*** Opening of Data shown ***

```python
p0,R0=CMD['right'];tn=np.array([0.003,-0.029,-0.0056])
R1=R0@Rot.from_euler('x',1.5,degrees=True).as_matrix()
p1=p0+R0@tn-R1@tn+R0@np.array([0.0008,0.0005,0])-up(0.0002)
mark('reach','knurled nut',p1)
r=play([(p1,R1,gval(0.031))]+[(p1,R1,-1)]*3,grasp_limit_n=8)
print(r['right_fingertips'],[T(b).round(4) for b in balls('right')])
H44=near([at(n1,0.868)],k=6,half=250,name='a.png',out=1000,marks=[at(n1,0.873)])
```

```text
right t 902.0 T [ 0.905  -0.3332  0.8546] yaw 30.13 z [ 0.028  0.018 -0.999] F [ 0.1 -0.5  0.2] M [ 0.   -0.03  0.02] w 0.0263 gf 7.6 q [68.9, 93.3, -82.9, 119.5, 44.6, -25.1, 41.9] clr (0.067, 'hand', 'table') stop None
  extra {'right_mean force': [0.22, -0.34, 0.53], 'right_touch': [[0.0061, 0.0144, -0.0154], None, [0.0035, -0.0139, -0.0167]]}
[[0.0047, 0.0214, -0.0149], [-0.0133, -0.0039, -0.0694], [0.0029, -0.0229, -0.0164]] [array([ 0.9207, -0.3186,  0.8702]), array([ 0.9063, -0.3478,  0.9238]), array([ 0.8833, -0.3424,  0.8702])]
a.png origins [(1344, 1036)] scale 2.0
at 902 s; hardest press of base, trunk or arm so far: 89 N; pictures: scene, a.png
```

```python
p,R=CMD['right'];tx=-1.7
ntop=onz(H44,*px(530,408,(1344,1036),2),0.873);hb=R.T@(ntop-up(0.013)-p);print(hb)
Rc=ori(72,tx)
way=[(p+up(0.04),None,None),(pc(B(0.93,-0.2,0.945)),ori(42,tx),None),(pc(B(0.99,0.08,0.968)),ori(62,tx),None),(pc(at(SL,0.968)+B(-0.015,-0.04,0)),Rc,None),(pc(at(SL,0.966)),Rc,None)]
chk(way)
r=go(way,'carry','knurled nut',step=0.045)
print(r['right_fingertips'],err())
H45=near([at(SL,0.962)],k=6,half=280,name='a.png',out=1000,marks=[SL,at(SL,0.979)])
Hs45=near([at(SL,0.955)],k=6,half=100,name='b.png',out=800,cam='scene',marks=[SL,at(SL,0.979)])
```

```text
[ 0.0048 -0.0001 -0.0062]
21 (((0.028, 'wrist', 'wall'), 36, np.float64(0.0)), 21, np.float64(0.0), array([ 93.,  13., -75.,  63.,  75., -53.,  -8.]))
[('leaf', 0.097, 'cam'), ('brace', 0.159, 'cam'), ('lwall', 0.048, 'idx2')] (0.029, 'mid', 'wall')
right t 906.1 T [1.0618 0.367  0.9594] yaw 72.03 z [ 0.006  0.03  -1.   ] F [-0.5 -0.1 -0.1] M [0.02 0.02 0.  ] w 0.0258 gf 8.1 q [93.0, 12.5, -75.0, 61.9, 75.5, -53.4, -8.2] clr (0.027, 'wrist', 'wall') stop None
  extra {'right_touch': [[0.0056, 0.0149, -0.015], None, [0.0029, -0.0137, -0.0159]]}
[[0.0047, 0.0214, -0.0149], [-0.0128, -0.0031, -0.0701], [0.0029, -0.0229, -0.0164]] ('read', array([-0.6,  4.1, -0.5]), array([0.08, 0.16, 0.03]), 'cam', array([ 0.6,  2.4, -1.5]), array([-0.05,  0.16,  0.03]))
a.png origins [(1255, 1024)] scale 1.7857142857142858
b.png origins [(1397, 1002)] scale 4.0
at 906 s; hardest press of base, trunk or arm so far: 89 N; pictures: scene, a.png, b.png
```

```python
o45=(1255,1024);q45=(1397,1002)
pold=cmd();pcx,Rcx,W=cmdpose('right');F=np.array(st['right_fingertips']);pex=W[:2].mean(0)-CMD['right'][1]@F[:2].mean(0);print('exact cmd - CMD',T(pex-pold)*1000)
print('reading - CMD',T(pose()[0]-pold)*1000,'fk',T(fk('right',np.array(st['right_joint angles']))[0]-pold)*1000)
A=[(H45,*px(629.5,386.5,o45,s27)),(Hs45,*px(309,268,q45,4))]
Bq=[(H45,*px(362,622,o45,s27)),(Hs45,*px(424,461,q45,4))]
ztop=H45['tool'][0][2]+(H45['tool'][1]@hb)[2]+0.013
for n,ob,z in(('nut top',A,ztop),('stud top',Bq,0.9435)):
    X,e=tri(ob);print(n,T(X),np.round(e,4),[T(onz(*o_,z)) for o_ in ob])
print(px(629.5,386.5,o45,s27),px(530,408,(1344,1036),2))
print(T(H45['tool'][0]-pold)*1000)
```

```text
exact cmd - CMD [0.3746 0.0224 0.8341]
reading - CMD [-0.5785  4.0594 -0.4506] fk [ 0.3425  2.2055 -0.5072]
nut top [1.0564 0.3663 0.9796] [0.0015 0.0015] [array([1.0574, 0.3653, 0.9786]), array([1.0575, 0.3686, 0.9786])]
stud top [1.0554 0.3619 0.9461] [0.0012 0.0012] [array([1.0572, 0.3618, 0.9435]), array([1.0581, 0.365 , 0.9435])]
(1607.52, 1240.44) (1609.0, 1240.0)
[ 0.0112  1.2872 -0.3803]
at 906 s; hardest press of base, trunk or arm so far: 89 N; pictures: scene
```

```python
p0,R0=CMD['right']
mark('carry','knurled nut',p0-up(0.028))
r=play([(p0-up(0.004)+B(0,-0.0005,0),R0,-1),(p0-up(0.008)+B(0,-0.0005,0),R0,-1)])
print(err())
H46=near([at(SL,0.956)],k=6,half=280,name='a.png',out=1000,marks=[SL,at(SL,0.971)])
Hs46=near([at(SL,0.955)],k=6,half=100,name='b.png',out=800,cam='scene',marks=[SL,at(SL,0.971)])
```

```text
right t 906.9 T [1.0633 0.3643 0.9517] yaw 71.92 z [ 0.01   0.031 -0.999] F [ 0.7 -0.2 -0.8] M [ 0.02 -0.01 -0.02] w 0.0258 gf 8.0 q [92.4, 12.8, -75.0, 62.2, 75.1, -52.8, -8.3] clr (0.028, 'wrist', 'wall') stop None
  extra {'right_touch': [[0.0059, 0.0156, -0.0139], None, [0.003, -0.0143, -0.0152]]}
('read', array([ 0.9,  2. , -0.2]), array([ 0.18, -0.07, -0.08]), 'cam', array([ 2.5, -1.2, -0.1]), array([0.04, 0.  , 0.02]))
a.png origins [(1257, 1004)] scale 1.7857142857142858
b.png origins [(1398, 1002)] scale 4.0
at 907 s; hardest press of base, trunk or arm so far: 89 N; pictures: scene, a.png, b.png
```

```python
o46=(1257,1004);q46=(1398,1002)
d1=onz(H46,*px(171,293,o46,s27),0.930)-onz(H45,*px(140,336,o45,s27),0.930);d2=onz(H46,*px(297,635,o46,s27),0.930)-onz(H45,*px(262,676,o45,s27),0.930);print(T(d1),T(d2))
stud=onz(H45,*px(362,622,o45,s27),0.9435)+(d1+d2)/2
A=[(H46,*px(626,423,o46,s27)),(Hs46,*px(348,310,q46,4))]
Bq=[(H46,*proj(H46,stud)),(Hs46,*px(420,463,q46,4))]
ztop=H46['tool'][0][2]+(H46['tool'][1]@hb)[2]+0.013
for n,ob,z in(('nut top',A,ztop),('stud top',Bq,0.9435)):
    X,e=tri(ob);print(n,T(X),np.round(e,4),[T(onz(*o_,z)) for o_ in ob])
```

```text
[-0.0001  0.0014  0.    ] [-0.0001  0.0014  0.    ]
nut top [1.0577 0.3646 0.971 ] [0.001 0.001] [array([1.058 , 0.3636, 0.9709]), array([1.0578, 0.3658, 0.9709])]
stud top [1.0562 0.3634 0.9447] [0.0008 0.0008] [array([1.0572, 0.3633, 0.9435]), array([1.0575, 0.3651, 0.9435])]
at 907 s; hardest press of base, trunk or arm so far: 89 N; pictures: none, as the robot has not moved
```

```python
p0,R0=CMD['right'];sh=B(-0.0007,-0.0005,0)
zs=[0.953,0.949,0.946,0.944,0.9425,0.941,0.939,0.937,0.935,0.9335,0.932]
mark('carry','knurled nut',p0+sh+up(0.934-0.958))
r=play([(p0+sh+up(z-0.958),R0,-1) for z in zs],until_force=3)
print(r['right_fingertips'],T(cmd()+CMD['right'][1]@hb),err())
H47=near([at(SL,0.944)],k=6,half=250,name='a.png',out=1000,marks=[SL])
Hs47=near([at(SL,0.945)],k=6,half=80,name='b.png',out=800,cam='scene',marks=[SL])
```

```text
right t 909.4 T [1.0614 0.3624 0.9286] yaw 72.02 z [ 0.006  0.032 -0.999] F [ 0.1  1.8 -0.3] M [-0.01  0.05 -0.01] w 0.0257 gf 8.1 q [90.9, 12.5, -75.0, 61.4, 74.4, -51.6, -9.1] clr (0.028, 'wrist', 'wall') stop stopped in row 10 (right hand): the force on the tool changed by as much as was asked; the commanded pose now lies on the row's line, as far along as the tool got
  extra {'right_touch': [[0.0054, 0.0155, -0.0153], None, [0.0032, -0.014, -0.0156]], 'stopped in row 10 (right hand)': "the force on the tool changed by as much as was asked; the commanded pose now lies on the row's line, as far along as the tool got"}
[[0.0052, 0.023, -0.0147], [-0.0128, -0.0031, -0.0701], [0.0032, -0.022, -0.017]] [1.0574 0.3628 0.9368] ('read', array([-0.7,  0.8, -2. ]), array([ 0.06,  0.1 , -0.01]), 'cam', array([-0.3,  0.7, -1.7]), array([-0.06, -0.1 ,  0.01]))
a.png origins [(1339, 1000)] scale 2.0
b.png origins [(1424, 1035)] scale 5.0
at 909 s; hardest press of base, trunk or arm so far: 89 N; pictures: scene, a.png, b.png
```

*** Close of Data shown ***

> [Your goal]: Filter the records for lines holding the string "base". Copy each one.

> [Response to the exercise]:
at 902 s; hardest press of base, trunk or arm so far: 89 N; pictures: scene, a.png
at 906 s; hardest press of base, trunk or arm so far: 89 N; pictures: scene, a.png, b.png
at 906 s; hardest press of base, trunk or arm so far: 89 N; pictures: scene
at 907 s; hardest press of base, trunk or arm so far: 89 N; pictures: scene, a.png, b.png
at 907 s; hardest press of base, trunk or arm so far: 89 N; pictures: none, as the robot has not moved
at 909 s; hardest press of base, trunk or arm so far: 89 N; pictures: scene, a.png, b.png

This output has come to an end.